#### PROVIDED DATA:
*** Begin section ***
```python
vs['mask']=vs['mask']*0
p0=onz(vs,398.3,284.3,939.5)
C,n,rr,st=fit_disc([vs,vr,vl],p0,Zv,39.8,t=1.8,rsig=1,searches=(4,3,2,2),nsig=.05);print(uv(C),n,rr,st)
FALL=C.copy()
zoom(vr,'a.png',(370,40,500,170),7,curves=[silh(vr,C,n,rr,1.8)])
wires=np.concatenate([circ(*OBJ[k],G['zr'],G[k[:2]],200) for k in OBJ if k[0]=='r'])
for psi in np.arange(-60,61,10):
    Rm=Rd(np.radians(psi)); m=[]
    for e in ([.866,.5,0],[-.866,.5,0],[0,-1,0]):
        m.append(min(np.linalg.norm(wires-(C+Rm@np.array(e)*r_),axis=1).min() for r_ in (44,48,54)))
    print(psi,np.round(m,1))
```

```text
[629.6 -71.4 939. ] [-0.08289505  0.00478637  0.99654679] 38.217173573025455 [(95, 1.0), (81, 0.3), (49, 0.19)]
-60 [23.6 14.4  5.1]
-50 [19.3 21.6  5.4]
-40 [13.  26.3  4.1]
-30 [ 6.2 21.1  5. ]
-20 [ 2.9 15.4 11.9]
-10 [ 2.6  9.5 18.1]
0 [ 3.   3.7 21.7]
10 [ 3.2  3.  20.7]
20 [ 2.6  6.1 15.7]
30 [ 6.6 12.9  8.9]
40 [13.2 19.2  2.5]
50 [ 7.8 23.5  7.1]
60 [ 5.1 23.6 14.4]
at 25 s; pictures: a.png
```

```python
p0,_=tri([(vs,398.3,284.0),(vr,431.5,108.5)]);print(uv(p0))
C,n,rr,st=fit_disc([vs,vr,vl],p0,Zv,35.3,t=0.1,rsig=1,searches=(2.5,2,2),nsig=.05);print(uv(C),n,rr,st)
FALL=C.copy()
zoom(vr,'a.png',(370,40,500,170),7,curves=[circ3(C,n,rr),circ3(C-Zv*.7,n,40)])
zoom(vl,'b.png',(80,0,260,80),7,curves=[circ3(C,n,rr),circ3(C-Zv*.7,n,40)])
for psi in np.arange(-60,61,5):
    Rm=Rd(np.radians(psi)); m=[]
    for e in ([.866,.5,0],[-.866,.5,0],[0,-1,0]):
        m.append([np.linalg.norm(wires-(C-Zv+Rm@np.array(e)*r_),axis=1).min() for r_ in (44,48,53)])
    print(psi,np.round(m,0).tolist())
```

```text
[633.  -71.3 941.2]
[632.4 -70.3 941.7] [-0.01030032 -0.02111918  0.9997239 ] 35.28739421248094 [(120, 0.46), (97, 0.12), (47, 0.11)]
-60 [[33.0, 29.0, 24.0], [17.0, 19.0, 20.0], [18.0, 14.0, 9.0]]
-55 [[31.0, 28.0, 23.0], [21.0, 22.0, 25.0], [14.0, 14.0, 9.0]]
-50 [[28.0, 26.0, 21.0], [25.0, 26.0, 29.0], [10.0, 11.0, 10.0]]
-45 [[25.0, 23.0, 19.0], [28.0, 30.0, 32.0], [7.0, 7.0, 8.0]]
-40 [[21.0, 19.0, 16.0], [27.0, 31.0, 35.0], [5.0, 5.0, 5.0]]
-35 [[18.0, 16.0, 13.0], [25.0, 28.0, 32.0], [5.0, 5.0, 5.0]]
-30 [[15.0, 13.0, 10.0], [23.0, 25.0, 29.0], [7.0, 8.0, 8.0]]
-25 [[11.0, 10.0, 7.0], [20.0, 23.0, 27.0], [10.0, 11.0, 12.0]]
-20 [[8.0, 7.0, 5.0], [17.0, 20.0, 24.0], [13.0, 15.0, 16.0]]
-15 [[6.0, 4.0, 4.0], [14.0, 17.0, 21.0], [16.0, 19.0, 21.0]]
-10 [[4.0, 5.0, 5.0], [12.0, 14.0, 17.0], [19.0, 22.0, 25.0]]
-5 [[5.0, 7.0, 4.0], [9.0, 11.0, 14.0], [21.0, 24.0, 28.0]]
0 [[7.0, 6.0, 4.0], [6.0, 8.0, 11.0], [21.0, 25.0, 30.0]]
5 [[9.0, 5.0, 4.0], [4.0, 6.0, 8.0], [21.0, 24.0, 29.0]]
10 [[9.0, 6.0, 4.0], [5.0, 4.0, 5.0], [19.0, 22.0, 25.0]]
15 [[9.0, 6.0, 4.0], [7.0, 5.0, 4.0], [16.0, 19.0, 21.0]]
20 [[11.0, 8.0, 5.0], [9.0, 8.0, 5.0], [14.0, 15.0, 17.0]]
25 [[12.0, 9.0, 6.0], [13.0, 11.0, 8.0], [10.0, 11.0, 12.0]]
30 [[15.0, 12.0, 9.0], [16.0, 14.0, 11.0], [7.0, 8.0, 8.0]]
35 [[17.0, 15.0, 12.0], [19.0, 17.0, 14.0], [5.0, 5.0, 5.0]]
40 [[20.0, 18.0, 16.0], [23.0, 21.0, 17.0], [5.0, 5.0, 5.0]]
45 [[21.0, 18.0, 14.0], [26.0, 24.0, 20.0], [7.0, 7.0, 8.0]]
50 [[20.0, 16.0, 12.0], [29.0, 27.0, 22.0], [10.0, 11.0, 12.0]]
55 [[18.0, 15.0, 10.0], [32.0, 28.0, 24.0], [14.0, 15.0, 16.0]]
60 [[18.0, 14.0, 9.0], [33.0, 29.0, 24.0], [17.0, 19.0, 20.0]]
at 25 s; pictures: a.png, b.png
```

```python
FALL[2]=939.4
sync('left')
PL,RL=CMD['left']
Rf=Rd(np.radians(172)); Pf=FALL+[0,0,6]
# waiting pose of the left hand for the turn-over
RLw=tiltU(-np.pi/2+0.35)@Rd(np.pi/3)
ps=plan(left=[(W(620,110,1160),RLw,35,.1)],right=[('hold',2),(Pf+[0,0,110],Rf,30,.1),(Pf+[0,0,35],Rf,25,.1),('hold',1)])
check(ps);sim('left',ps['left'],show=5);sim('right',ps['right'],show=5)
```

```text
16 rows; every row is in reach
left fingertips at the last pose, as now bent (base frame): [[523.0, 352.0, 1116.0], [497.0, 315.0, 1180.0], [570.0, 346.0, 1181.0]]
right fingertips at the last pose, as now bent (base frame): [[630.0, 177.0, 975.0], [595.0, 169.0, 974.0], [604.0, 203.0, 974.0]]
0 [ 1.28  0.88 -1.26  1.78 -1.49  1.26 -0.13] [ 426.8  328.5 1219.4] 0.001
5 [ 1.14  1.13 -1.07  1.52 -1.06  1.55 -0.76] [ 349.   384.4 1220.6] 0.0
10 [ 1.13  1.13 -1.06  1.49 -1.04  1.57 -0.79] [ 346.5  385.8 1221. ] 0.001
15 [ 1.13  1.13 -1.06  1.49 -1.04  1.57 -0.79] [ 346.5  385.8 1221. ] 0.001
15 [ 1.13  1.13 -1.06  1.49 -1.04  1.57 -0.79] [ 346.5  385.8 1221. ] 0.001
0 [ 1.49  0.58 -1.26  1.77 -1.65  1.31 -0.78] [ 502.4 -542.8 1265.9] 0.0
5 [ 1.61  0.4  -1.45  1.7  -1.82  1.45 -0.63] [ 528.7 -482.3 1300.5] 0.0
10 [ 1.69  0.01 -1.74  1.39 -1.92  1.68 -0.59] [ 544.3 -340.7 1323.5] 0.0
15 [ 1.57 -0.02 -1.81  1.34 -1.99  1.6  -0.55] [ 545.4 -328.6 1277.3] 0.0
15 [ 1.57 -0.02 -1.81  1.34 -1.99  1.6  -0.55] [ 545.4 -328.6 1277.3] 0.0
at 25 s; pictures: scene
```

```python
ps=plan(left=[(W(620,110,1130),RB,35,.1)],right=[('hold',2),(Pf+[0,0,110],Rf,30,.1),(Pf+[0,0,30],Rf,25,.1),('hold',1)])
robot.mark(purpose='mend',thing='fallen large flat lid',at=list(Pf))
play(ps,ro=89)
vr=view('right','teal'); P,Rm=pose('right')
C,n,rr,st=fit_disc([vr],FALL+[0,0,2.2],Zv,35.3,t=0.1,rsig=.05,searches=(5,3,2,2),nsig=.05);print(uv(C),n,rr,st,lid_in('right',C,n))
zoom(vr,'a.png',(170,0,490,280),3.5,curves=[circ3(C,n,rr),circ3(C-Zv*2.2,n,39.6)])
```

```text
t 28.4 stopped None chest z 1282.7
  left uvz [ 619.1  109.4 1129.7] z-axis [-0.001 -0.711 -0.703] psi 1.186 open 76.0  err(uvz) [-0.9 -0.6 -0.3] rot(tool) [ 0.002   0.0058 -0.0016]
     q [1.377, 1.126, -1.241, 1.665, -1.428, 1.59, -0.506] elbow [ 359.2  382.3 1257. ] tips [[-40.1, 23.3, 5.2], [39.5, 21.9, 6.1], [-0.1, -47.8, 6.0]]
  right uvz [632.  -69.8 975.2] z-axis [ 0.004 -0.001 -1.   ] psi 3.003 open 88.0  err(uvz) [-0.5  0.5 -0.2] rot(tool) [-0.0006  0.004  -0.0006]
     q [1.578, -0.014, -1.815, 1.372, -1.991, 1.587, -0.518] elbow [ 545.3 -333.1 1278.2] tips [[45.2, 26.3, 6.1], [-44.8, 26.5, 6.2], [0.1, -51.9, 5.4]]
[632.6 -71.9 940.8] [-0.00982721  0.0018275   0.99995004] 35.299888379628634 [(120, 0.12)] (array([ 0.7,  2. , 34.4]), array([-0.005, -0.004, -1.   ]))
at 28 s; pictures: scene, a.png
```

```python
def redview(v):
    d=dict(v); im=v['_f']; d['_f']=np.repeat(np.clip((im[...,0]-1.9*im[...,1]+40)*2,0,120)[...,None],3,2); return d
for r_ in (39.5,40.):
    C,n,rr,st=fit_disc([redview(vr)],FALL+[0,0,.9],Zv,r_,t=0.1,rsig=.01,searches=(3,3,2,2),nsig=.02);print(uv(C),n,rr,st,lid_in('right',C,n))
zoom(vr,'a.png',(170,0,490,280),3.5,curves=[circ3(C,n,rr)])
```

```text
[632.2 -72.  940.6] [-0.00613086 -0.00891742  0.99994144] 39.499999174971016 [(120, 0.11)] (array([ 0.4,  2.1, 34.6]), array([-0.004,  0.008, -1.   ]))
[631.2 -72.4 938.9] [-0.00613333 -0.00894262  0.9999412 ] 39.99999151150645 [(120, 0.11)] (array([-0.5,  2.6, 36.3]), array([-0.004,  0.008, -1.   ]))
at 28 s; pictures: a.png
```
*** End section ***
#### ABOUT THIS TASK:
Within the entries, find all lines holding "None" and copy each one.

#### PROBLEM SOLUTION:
t 28.4 stopped None chest z 1282.7
    d=dict(v); im=v['_f']; d['_f']=np.repeat(np.clip((im[...,0]-1.9*im[...,1]+40)*2,0,120)[...,None],3,2); return d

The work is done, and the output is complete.